20) ROCKY MOUNTAIN RENDEZ-VOUS

The most desolate place on earth is the Saskatoon train station at night. With my train delayed for 2-4 hours (ultimately clocking in at 7 hours behind schedule), I bunkered down for the night with the other dozen or so passengers, on the sloping grey plastic benches.
During the night, my hunger overwhelmed me, and as there is no concession stand, no vending machine, only a water fountain, I called a taxi to take me to eat. Naturally, it was the same cabbie who had taken me to the station in the first place, and so Mansur and I became good friends, as we circled the unlit streches of road that separate the train yard from the bad neighbourhoods, and the bad neighbourhoods from the urban civilization of all-night strip malls.
After a sleepless night, I boarded the train ready to sleep; however, Steve (the oldest bicycle courrier in Toronto who just turned 69) had other ideas. A vegan since the 1960s, and avid cyclist who has biked across Canada twice, the director of a low-income housing complex established to helprecovering drug addicts, Steve was a non-stop chatter box, who slurped from his packets of miso soup that he ate from plastic origami bowls.
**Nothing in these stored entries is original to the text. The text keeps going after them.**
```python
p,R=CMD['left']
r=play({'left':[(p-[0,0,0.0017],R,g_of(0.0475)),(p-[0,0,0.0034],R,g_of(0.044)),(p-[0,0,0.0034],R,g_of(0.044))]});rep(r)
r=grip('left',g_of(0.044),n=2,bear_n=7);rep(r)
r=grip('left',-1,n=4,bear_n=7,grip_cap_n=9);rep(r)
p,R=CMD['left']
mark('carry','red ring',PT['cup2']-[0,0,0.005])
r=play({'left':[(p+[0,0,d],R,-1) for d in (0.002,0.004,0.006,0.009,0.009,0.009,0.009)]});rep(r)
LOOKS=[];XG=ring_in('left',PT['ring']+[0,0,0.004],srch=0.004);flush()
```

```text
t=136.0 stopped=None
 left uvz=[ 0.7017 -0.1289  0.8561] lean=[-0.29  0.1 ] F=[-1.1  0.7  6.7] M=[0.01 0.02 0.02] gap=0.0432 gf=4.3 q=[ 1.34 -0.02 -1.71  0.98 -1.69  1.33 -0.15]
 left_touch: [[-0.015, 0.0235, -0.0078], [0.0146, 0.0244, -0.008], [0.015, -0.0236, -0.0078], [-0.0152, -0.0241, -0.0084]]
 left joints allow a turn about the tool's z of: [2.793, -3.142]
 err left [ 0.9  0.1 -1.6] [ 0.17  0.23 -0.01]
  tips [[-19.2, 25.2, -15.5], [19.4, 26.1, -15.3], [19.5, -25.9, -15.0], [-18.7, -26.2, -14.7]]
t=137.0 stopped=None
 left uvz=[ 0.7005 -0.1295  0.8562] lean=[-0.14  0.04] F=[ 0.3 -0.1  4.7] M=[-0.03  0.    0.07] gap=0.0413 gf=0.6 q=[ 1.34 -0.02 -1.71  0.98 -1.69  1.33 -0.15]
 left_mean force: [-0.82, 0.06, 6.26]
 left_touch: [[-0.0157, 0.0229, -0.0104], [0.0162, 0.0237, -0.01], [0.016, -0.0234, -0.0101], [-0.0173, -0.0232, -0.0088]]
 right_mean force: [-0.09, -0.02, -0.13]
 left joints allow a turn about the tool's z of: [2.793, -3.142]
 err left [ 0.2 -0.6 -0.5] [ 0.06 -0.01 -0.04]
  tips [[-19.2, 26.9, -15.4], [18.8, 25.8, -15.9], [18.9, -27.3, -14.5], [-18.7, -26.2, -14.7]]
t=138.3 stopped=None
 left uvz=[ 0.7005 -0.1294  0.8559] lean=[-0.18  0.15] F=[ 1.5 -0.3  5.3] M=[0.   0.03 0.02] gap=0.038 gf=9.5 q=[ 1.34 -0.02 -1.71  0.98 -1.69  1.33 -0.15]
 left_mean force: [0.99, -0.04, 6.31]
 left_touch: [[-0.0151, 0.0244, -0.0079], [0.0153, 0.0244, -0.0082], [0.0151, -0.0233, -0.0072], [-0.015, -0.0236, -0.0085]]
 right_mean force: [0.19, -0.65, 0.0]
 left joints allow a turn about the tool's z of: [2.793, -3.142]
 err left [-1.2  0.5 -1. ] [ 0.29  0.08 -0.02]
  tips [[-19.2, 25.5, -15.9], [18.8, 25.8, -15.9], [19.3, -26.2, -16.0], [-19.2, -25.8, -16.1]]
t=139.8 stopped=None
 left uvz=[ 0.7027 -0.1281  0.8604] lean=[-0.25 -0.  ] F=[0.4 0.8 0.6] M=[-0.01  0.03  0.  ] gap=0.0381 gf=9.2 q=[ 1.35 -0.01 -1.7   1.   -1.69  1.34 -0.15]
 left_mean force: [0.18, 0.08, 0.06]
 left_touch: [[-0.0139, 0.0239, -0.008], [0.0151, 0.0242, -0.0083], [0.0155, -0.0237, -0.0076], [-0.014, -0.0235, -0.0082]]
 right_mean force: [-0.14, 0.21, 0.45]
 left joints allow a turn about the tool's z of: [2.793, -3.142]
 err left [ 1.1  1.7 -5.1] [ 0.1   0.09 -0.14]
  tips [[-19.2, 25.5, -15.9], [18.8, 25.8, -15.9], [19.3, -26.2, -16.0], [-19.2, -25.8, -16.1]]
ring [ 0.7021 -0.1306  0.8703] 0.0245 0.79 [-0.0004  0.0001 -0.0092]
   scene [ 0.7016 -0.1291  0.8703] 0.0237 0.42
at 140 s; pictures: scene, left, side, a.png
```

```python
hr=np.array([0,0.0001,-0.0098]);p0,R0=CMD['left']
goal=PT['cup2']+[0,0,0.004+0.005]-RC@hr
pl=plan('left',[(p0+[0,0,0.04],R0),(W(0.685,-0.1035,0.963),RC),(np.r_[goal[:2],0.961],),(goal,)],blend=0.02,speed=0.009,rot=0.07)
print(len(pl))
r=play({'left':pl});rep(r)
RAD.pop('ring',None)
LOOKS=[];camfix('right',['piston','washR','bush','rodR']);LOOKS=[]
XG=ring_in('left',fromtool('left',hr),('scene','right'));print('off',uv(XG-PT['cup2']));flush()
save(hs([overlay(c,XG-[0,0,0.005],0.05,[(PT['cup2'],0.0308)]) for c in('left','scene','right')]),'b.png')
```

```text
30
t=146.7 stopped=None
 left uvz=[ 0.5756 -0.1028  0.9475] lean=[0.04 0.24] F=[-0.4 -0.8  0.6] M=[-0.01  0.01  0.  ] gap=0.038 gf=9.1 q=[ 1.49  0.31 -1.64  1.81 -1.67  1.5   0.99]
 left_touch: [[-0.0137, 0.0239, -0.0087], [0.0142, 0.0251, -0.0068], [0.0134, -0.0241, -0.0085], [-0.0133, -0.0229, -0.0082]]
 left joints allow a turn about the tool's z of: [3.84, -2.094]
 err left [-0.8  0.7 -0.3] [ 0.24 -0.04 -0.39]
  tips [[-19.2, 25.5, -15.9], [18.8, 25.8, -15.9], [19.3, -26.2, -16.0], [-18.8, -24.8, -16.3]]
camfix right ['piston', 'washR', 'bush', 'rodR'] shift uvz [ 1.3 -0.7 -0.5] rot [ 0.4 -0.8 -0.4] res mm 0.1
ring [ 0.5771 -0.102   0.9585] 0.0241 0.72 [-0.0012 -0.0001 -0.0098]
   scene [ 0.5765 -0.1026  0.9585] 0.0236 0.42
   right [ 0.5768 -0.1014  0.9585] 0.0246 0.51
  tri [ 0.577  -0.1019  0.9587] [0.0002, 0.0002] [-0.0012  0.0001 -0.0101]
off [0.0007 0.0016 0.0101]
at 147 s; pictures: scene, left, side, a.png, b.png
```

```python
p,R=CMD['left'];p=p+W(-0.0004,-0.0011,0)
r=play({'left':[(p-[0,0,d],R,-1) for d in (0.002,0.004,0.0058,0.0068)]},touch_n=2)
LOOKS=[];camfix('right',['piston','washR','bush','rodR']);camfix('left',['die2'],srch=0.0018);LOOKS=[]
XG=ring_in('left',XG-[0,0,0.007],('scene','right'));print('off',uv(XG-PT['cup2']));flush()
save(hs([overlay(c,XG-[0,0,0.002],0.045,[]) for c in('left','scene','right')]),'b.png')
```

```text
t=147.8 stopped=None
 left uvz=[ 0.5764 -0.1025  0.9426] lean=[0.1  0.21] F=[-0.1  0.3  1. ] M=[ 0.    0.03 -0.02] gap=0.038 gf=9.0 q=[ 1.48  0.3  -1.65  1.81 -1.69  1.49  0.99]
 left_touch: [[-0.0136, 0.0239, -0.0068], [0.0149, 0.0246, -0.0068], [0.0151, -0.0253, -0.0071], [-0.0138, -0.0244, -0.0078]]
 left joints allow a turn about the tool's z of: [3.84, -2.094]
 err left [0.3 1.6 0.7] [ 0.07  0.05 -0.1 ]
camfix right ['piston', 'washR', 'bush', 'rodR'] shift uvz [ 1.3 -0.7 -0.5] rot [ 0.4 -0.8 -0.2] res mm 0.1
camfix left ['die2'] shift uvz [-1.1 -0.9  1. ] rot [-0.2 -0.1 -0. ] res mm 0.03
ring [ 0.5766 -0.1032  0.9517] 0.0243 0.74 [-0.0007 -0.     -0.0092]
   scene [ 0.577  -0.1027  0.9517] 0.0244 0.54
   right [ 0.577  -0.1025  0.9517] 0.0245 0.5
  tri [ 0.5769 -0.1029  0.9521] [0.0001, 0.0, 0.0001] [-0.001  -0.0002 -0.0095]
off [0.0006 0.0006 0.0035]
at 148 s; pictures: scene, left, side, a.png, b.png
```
As the wheat fields faded into the distance and the scrub of Albertain cattle country overtook the landscape, I was rather saddened to leave the flat prairies behind.
Mat collected me from the station, and we spent a couple days seeing the sights of Edmonton - like that international landmark the West Edmonton Mall, with its array of garish lights, screaming children, flamingos encased in glass sanctuaries, indoor theme park, ice rink, movei theatre with mechanical fire-breathing dragon.Eventually, we set off for Jasper and our camping trip down the Icefields highway.
Despite all my travels, I have never experienced anything quite like the Rocky Mountains. Snow-capped peaks, glacier water streams, endless forests carpeted with silky moss, four-legged animals that skulk about the brush. With my red bear bell and purple safety whislte, I was the most fashionable camper in the forest!
On the second day, I broke the tent. Well, I broke a pole, which Mat says occured most likely due to age and wear-and-tear, but as a non-camper on my first outdoor excursion, it was embarassing to be the one to break the tent.There were so many beautiful vistas, I cannot even begin to describe them individually, and not until the end of the trip was I even able to distinguish the differences in the mountain ranges.
After a stop in Lake Louise during a storm with HAIL, and then Banff, we arrived in the little town of Canmore on the Bow River.